Il y a quelque quarante ans, j’ai rencontré à Paris le polytechnicien Jacques Weiss (aujourd’hui décédé) qui a synthétisé les oeuvres de Saint-Yves d’Alveydre dans un livre aujourd’hui épuisé (La Synarchie, Robert Laffont). J’ai aussi abordé ce thème avec feu Michel Jobert, fondateur du Mouvement des démocrates auquel j’ai appartenu. L’ancien ministre français des affaires étrangères trouvait l’idée intéressante mais trop difficile à réaliser. Mais, en quarante ans, le monde a sensiblement évolué, aussi bien dans les mentalités que dans la technologie. Et ce qui semblait hors de portée hier pourrait bien devenir accessible aujourd’hui.

Des revendications sociales.

Selon Saint-Yves d’Alveydre, la synarchie a bel et bien fonctionné, notamment en France du 14ème au 16ème siècle, quand les rois prenaient la peine de convoquer régulièrement les états généraux. Le peuple écrivait ses doléances dans des cahiers, revendications purement sociales et exprimées par profession avant d’être synthétisées dans les trois ordres d’alors, le clergé (qui serait aujourd’hui l’enseignement), la noblesse (la justice et la police) et le tiers état (l’économie).

Toujours aux yeux de Saint-Yves d’Alveydre, en négligeant la convocation des états généraux, les rois de France auraient dès le 16ème siècle contribué à alimenter la Révolution deux siècles plus tard. La population française n’acceptait plus de se voir dirigée par une caste de privilégiés tenant tous les leviers du pouvoir.

A l’ère du WEB et des réseaux sociaux.

Il serait bien sûr absurde de reproduire au XXIème siècle la synarchie telle qu’elle a fonctionné en France dans le passé. Mais, à la faveur du développement des réseaux sociaux et du WEB, permettre aux citoyens de se consulter eux-mêmes sur leurs propres besoins et souhaits serait une piste à explorer. Pourquoi ne pas imaginer, par exemple, des états généraux de l’enseignement, de l’énergie ou de la sécurité, rassemblant des professionnels dans chacun de ces domaines ainsi que – et c’est très important – des membres de la société civile qui agiraient comme contrepoids à toute dérive corporatiste?

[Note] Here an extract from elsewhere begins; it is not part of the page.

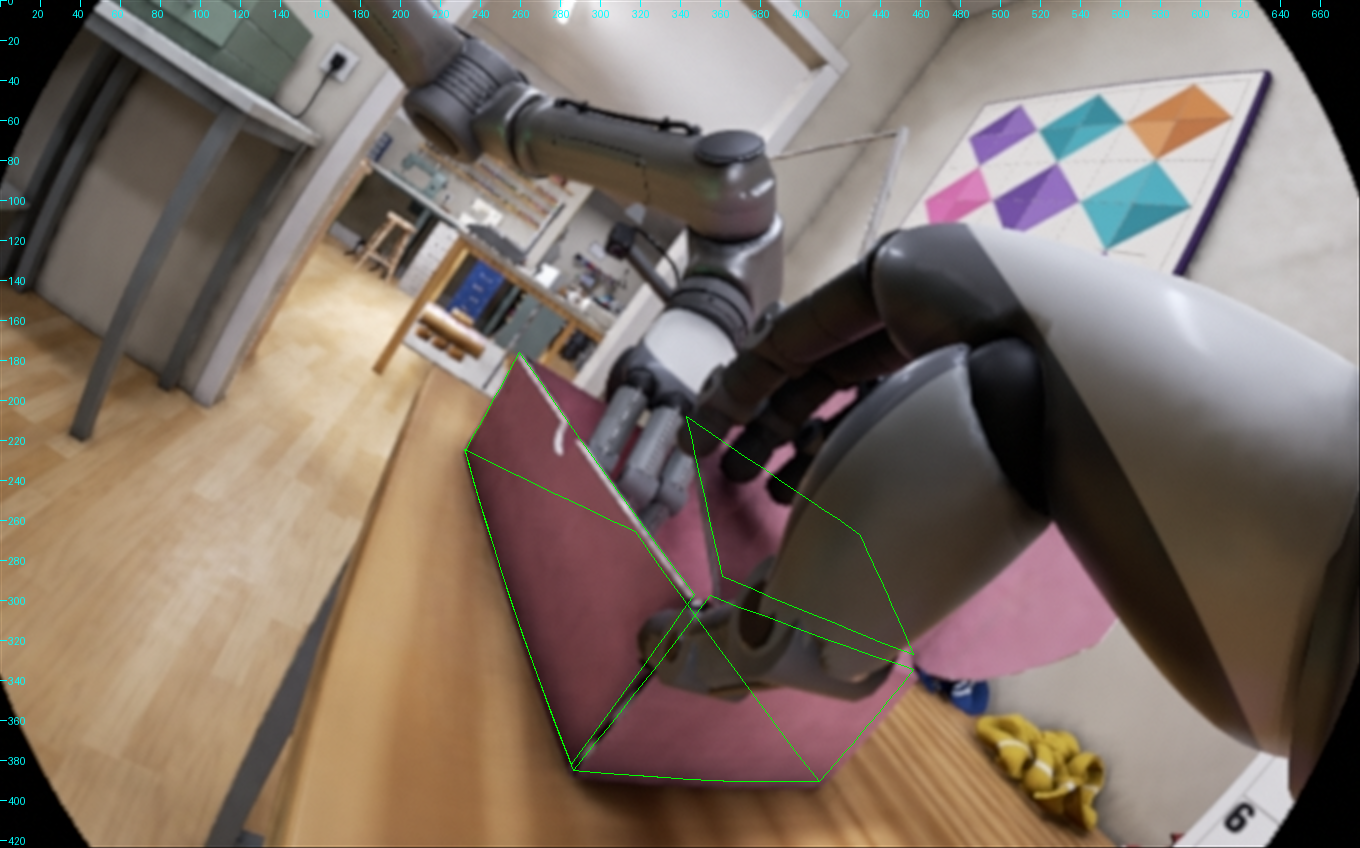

Utopie aujourd’hui, réalité demain?

A l’issue de chacun de ces états généraux, une synthèse des propositions de réforme serait élaborée. Ces dernières, fruits d’une réflexion collective citoyenne, feraient « autorité » et se traduiraient ensuite par des lois et règlements élaborés par un corps d’élus « politiques » tenus de respecter les orientations prises par les états généraux respectifs.

La synarchie vue par Saint-Yves d’Alveydre (et qui n’a STRICTEMENT RIEN A VOIR avec des mouvements contemporains occultes qui l’ont dangereusement travestie) est peut-être une utopie. Mais cette dernière ne mérite-t-elle pas un commencement de réflexion ? Elle va en tous cas plus loin que le système suisse – de loin le moins pire – qui mélange représentation parlementaire et suffrage universel direct par le jeu des initiatives populaires et des référendums.

La fin de la politique spectacle.

Assurément, la synarchie signe la fin de la politique spectacle, des promesses non tenues, des visions électoralistes à très court terme, d’où le total manque d’intérêt qu’elle peut susciter auprès de tous ceux qui sont attachés à un système désormais clairement obsolète. Mais si, tôt ou tard, nos démocraties représentatives doivent ouvrir la voie au populisme avec, en ligne de mire, la généralisation des dictatures, à quoi bon s’accrocher à de tels lambeaux de la vie citoyenne? Ne serait-il pas temps d’imaginer d’autres voies comme celle des nouveaux états généraux de ce 21ème siècle?

Philippe Le Bé

Désormais auteur, Philippe Le Bé a précédemment été journaliste à l’ATS, Radio Suisse internationale, la Tribune de Genève, Bilan, la RTS, L'Hebdo, et Le Temps. Il a publié trois romans: «Du vin d’ici à l’au-delà » (L’Aire),« 2025: La situation est certes désespérée mais ce n’est pas grave » (Edilivre) et "Jésus revient...en Suisse" (Cabédita)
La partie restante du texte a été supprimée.